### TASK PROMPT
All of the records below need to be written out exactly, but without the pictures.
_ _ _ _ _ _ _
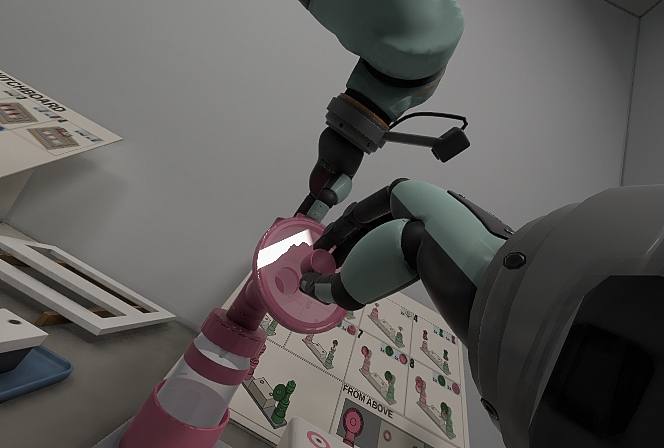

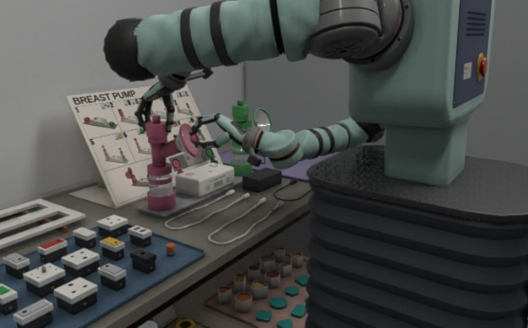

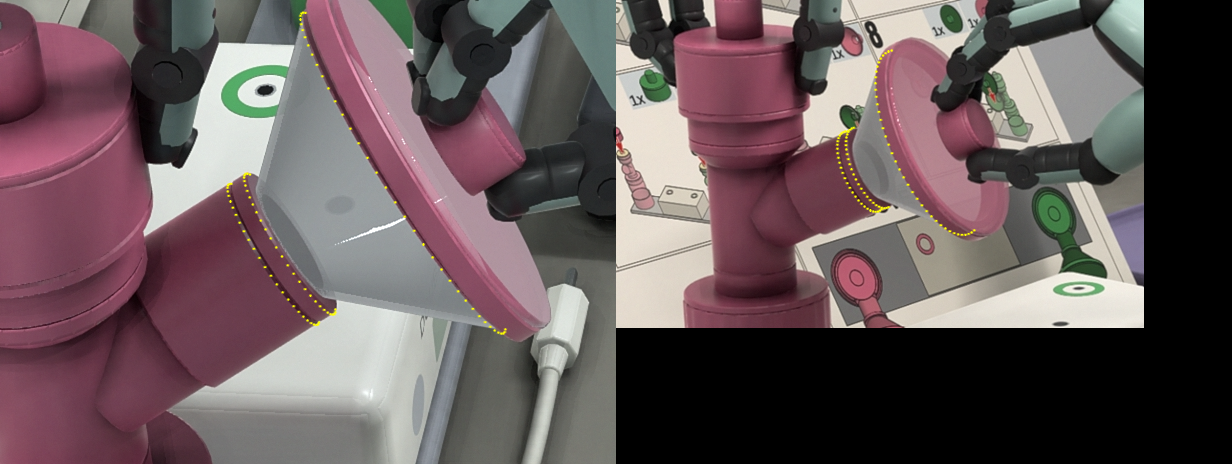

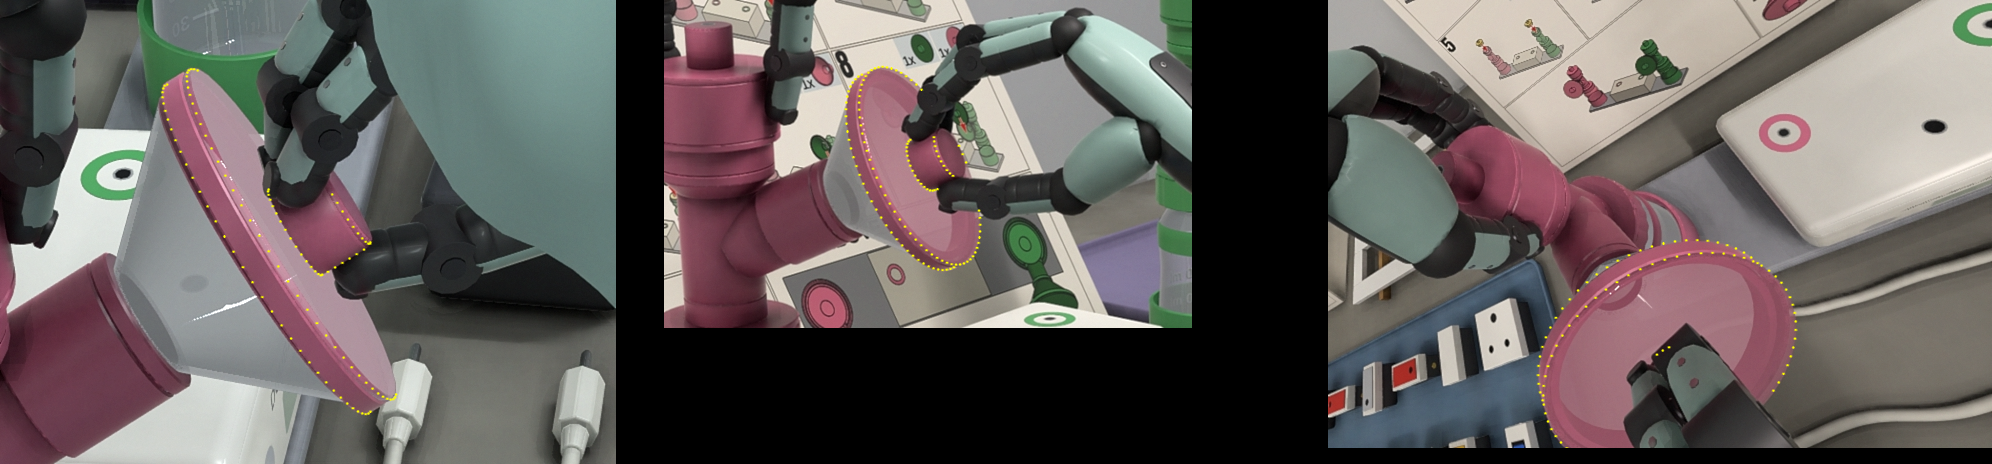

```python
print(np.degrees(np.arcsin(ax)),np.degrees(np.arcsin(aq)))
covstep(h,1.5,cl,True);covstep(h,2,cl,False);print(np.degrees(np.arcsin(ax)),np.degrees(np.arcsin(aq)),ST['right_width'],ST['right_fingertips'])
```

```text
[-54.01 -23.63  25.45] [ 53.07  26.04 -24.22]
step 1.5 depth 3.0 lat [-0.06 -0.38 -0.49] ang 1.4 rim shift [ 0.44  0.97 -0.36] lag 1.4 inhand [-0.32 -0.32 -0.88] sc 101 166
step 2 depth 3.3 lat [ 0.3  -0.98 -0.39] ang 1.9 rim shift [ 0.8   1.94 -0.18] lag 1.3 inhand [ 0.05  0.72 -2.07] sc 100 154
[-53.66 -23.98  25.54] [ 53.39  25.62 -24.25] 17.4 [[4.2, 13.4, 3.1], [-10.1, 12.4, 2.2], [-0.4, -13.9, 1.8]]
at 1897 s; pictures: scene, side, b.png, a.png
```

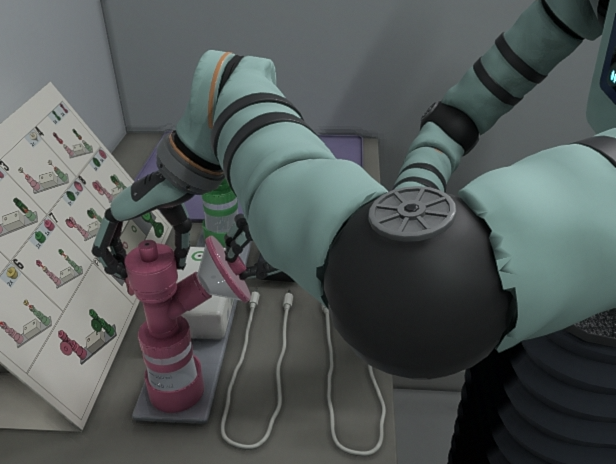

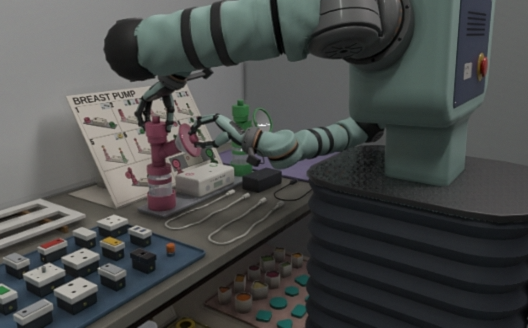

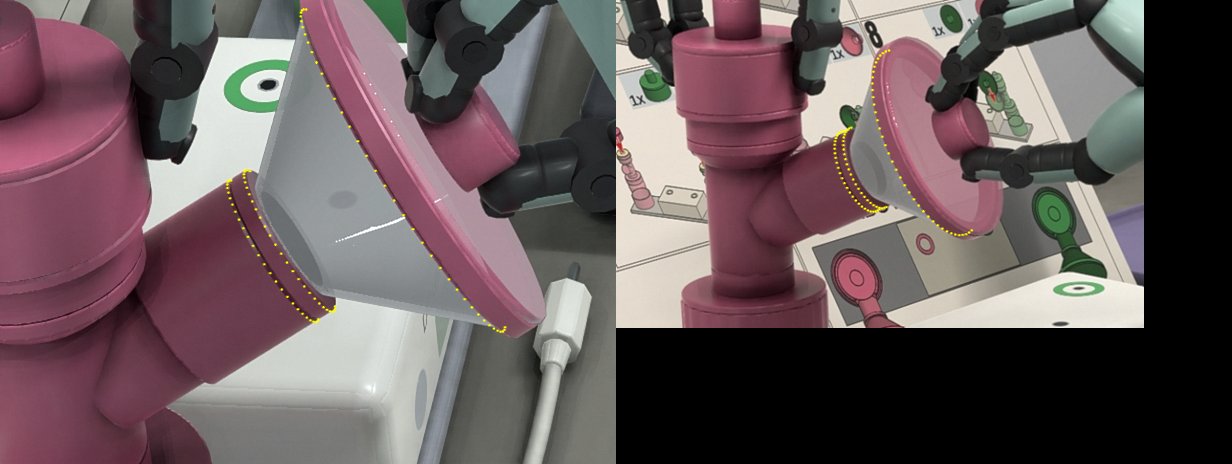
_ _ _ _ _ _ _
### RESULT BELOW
```python
print(np.degrees(np.arcsin(ax)),np.degrees(np.arcsin(aq)))
covstep(h,1.5,cl,True);covstep(h,2,cl,False);print(np.degrees(np.arcsin(ax)),np.degrees(np.arcsin(aq)),ST['right_width'],ST['right_fingertips'])
```

```text
[-54.01 -23.63  25.45] [ 53.07  26.04 -24.22]
step 1.5 depth 3.0 lat [-0.06 -0.38 -0.49] ang 1.4 rim shift [ 0.44  0.97 -0.36] lag 1.4 inhand [-0.32 -0.32 -0.88] sc 101 166
step 2 depth 3.3 lat [ 0.3  -0.98 -0.39] ang 1.9 rim shift [ 0.8   1.94 -0.18] lag 1.3 inhand [ 0.05  0.72 -2.07] sc 100 154
[-53.66 -23.98  25.54] [ 53.39  25.62 -24.25] 17.4 [[4.2, 13.4, 3.1], [-10.1, 12.4, 2.2], [-0.4, -13.9, 1.8]]
at 1897 s; pictures: scene, side, b.png, a.png
```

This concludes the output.